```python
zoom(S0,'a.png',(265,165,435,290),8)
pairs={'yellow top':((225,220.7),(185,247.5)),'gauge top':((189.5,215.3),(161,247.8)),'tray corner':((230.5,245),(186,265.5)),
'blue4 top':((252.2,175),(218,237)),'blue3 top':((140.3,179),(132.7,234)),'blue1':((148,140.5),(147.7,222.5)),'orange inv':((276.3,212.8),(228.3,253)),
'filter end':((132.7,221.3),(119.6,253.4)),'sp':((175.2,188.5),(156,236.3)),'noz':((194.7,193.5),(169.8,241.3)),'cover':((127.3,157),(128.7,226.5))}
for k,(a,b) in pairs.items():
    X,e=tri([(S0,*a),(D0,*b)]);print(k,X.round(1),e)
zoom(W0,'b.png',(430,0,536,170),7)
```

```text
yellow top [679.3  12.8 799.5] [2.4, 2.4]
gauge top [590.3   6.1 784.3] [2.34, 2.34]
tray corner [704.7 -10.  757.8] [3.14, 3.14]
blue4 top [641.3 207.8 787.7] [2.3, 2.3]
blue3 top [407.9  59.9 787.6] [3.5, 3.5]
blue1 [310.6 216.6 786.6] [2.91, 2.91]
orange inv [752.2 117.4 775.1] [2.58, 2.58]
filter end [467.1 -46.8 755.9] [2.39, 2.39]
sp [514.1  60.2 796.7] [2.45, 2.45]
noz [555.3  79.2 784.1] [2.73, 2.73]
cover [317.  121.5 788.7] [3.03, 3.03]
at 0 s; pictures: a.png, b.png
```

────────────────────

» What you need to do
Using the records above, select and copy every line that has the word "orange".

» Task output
'blue4 top':((252.2,175),(218,237)),'blue3 top':((140.3,179),(132.7,234)),'blue1':((148,140.5),(147.7,222.5)),'orange inv':((276.3,212.8),(228.3,253)),
orange inv [752.2 117.4 775.1] [2.58, 2.58]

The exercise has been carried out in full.